After years of rapid growth and wild spending, streaming is now facing an inevitable reality: the industry as we’ve known it is unstable and unsustainable. The merger of Warner Bros. and Discovery in 2022 disrupted the upward trajectory of HBO Max—then on its way toward becoming the best streaming service thanks to its breadth and depth—as highly anticipated projects were unceremoniously shelved and beloved shows were canceled and removed from the platform with little to no notice in the name of cost-cutting tax write-offs. Netflix’s subscriber loss in the first two quarters (perhaps a reflection of the company seemingly prioritizing quantity over quality?) led to internal strife as stocks plummeted and layoffs affected the king of streaming (the company rebounded somewhat in Q3). Elsewhere, The Walt Disney Company was in such dire straits amid streaming losses that it brought back Bob Iger as CEO to right the ship in late 2022. But in the midst of all this turmoil, there is one streaming service that is quietly trending upwards: Apple TV+.

After a less than auspicious start in November 2019, with no licensed content library and middling original series like The Morning Show, See, and Defending Jacob leading the charge, it was relatively easy to write off Apple as the latest in a long line of wannabes entering the original content business during the Peak TV boom. But while many failed and others are struggling, Apple has one thing they don’t—money from its massive tech/hardware ventures. Perhaps because of this, Apple TV+ has apparently yet to reach the critical juncture that many others have (it should be noted Apple is opaque about its streaming health, but it has joined the crowd in raising monthly subscription costs). So in 2023, a little more than three years post-launch, the tech-slash-media company is slowly but surely building a library of not just intriguing originals, but must-see award-winning series, too. Not everyone can say that.

The shift began relatively early, when Ted Lasso became a word-of-mouth sensation in the summer of 2020 and then snagged several awards to back it up. By March 2022, after the critical success of the murder mystery comedy The Afterparty and bold sci-fi drama Severance, it was clear that it was time to start paying attention to Apple TV+ rather than mocking or even ignoring it. With several more high-quality additions to its TV catalogue since then, including the acclaimed Korean family drama Pachinko, the entertaining spy saga Slow Horses, and the award-winning limited series Black Bird, the streaming platform has figured things out to such an extent that it’s becoming a legitimate and competent content creator. It’s kind of a shame that so few seem to notice or care.

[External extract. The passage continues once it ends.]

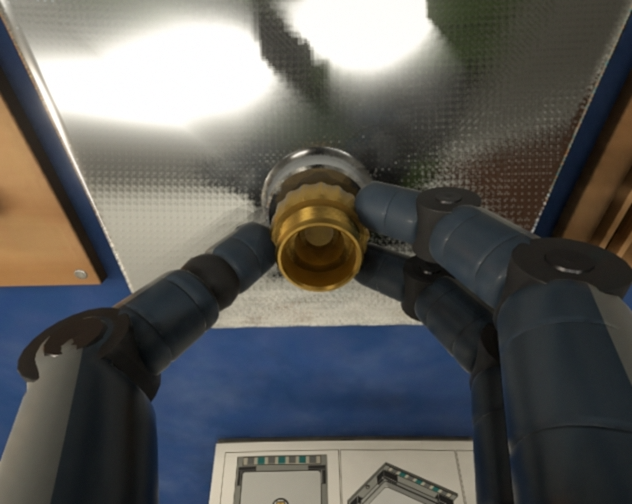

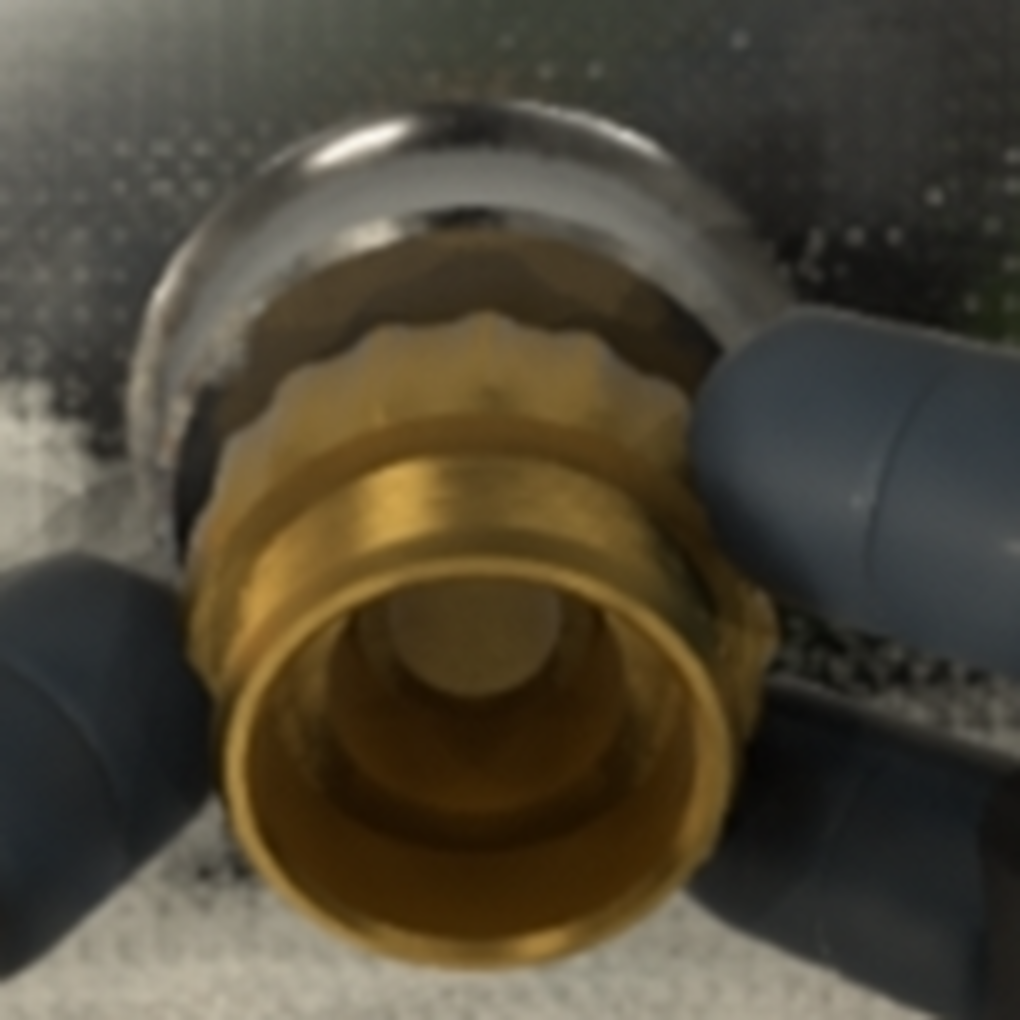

Of course, to be fair, it’s not as if everything Apple is churning out is great television—for every gem like For All Mankind or Bad Sisters, there are more series best forgotten, like Invasion and Shining Girls—but a string of high quality series in 2022, on top of the Ted Lassos, Mythic Quests, and Little Americas that set the foundation, is an indicator that Apple has become more adept at identifying and producing creative and compelling projects. And it’s all the more interesting that it’s doing so while other streaming platforms are struggling.

Slow Horses, adapted from Mick Herron’s Slough House series of novels, is one of TV’s finest spy series to date. A comedic drama anchored by a superb performance from star Gary Oldman, the show separates itself from the rest of the classic spy genre by focusing on a ragtag group of screwups from the dumping ground of MI5 who can’t seem to stop finding themselves in the middle of seemingly innocuous missions that still have major stakes. With two seasons under its belt and two more already ordered, it’s become a reliable addition to Apple’s growing library in a short time.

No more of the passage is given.